I pointed to the polls and tried to persuade him that Hillary Clinton might win, but it was like telling him a sea gull could play billiards.  Everybody he knows is voting Trump so his entire lived experience points to a Trump landslide.  He was a funny, kind guy, but you got the impression his opportunities had been narrowed by forces outside his control.

Gad, they're an annoying bunch...and there are so many of them!

One of the big reasons a lot of voters did vote for Donald Trump for president was indeed his potential influence on who would end up on the Supreme Court. I personally know of several people who could have gone either way, Ivy-Leaguers among them, who said they voted for Trump precisely because of the stakes in the Supreme Court.

Yes, this is big.

We just saw a string of 5-4 decisions at the Supreme Court, with Justice Gorsuch as the deciding vote, and very much the result of President Trump's election.  The victories for us are about freedom – from the left's forced union wages, the left's coerced cake-baking, the left's forced abortion advertising, and other stuff –showing that at long last, we live again in a society where freedom of conscience matters.  It's stunning.  These are huge, important victories, and neither would have been possible had the NeverTrump crowd had its way.

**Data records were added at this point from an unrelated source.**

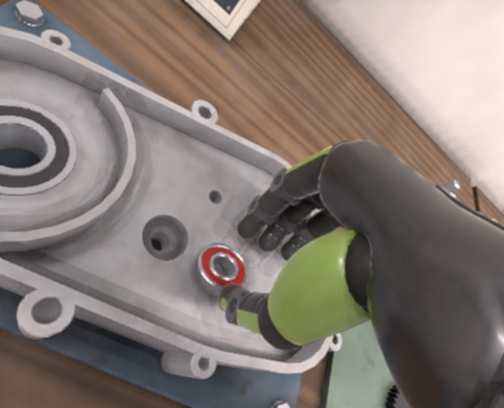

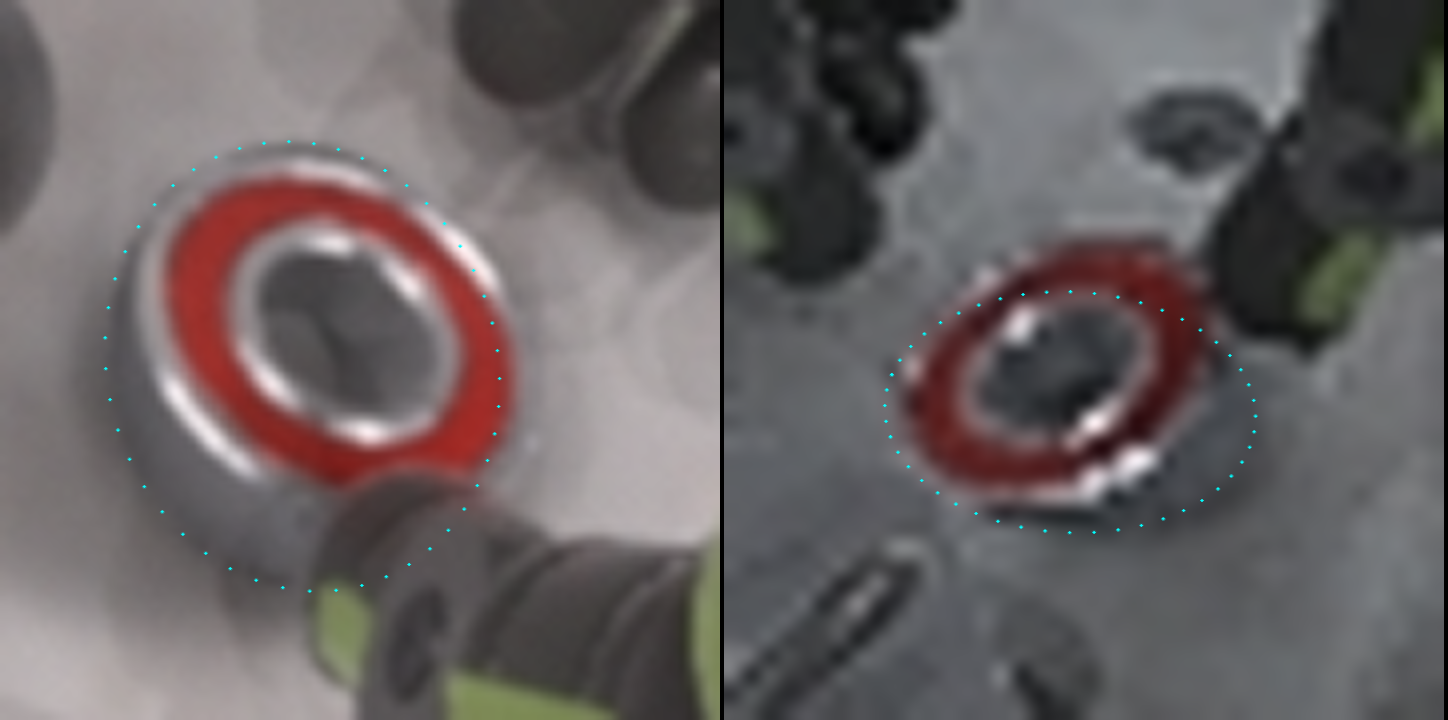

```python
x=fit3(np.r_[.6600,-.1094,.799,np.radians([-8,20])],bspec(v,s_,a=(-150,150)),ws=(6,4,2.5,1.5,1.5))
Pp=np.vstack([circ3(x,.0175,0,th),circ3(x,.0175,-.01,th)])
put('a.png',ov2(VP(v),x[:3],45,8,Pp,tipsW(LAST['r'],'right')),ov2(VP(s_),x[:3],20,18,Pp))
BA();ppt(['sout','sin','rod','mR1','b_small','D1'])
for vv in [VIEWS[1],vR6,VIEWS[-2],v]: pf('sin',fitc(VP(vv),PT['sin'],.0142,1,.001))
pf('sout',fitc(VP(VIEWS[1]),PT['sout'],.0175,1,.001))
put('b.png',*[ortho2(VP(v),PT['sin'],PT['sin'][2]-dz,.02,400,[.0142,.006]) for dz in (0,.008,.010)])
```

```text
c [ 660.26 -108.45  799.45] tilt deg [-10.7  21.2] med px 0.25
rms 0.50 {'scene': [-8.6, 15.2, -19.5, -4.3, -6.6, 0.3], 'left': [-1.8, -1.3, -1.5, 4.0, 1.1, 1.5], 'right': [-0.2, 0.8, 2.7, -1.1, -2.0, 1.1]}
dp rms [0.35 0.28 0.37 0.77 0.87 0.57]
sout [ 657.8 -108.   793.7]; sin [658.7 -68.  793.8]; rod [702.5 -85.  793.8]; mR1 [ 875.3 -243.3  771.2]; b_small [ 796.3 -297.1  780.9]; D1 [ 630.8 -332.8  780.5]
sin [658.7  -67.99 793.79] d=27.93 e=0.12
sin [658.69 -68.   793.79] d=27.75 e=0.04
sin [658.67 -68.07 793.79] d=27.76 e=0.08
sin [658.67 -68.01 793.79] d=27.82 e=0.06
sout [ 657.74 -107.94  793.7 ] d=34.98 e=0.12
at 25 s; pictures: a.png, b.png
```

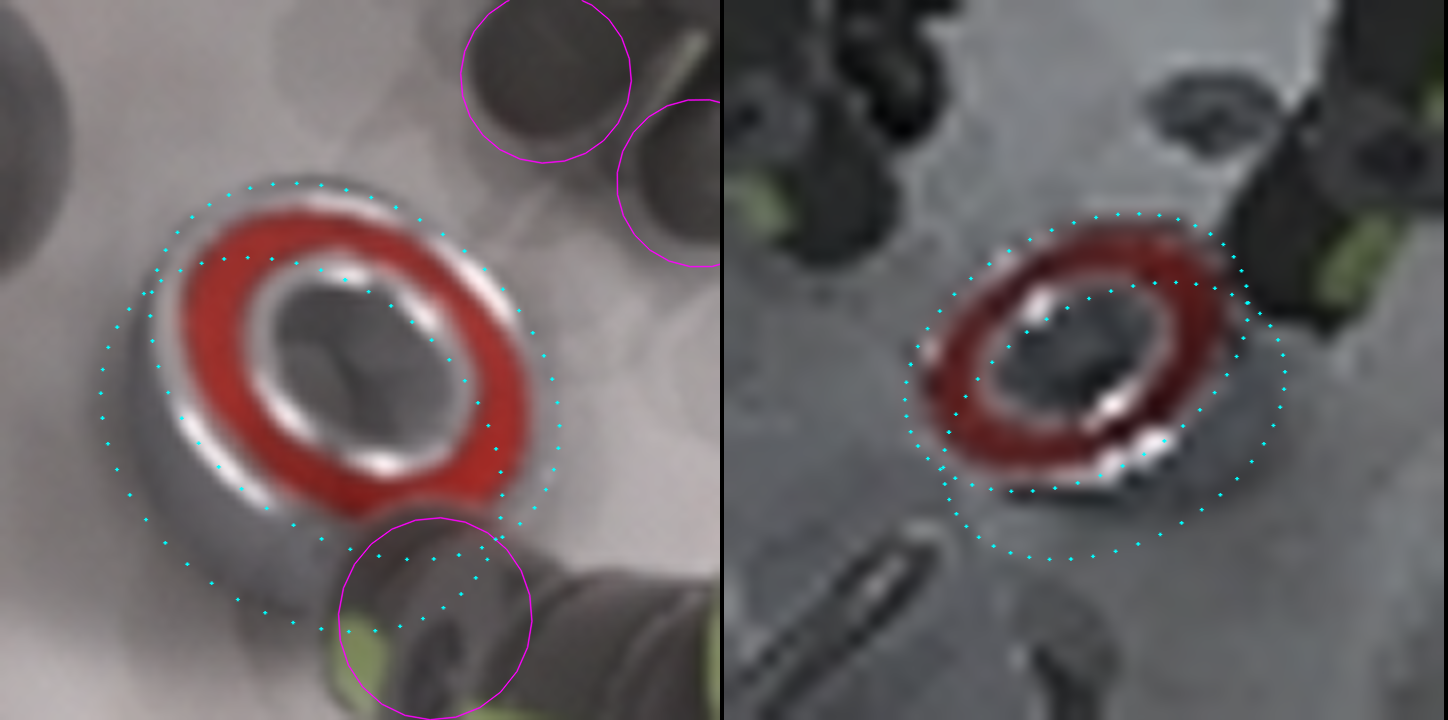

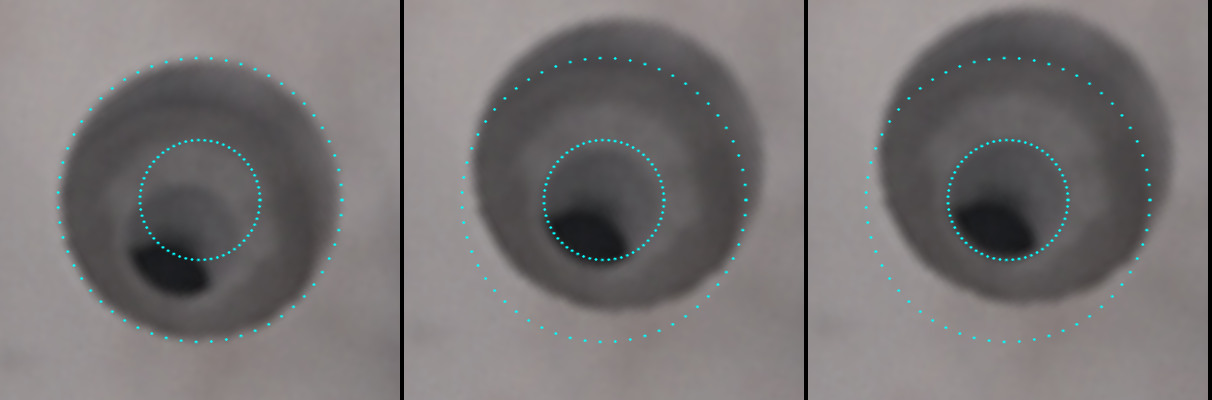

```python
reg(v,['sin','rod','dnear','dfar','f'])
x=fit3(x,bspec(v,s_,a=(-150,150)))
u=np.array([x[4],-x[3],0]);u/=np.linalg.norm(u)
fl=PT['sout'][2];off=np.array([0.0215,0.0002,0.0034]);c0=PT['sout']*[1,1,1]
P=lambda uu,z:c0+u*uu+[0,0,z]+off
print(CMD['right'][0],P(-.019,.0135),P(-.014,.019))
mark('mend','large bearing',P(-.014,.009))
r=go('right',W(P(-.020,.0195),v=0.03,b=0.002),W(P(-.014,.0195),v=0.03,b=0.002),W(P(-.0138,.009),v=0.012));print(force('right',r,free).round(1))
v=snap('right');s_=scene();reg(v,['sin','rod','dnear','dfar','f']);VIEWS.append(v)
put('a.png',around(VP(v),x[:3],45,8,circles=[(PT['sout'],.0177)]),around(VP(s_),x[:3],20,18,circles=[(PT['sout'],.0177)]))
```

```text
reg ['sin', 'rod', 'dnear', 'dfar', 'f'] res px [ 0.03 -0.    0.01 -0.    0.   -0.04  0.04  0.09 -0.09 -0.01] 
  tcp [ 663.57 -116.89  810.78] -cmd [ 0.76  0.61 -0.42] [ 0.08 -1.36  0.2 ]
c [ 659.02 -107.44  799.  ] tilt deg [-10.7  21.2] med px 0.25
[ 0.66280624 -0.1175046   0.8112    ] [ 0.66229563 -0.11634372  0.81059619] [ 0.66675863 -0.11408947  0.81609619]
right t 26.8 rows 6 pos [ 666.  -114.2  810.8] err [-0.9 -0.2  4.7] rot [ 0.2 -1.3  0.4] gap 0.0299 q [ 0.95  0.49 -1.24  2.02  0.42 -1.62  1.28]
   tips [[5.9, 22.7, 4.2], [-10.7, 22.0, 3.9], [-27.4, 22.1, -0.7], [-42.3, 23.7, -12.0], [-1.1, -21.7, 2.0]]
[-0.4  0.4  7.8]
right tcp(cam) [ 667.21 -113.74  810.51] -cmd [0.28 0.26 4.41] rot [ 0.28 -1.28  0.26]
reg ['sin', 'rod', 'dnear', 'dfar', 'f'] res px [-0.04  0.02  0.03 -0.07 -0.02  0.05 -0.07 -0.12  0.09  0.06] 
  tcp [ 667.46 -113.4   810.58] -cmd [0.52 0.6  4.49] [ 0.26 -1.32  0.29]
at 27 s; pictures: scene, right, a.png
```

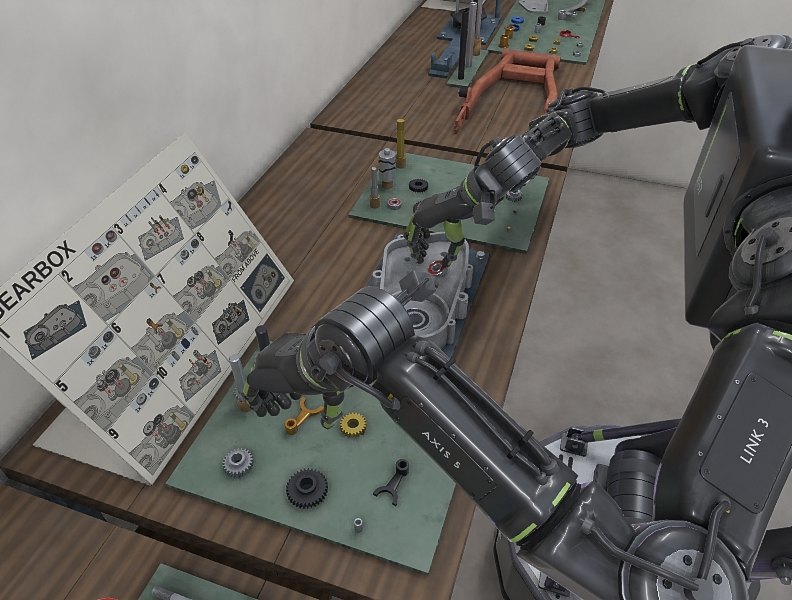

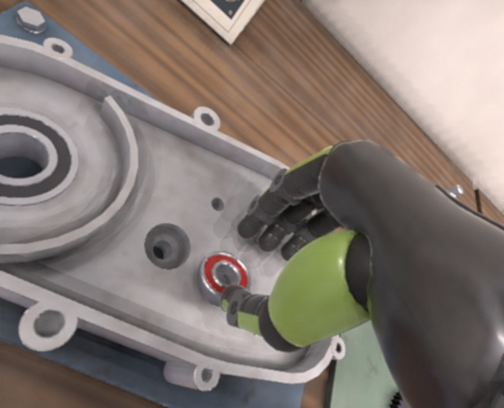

Then Justice Kennedy announced he is retiring, which means there's a chance to shift the balance of the court decisively to the constitutional right, to finally end the judicial activism that had been debilitating our country and making governance itself impossible, due to all the left-wing judges.  Had we had a President Clinton, the left-wingery from the court would have been solid and probably impossible to undo.  We absolutely dodged a bullet by electing President Trump.

Isn't it time somebody called these NeverTrumps, many of whom got us into the Iraq War mess and then told us to go vote for Hillary in a second bit of bad advice, on the carpet for this?  Had Hillary been president, which many of them openly endorsed, the court would be in the iron grip of far-left liberals for the foreseeable future.  Yet, instead of admitting their mistake, people like George Will are  busy calling for Republicans to put Democrats in charge of Congress to "protect" the country from Trump.

Check out Investor's Business Daily, which calls for these NeverTrump AlwaysWrong clowns to apologize.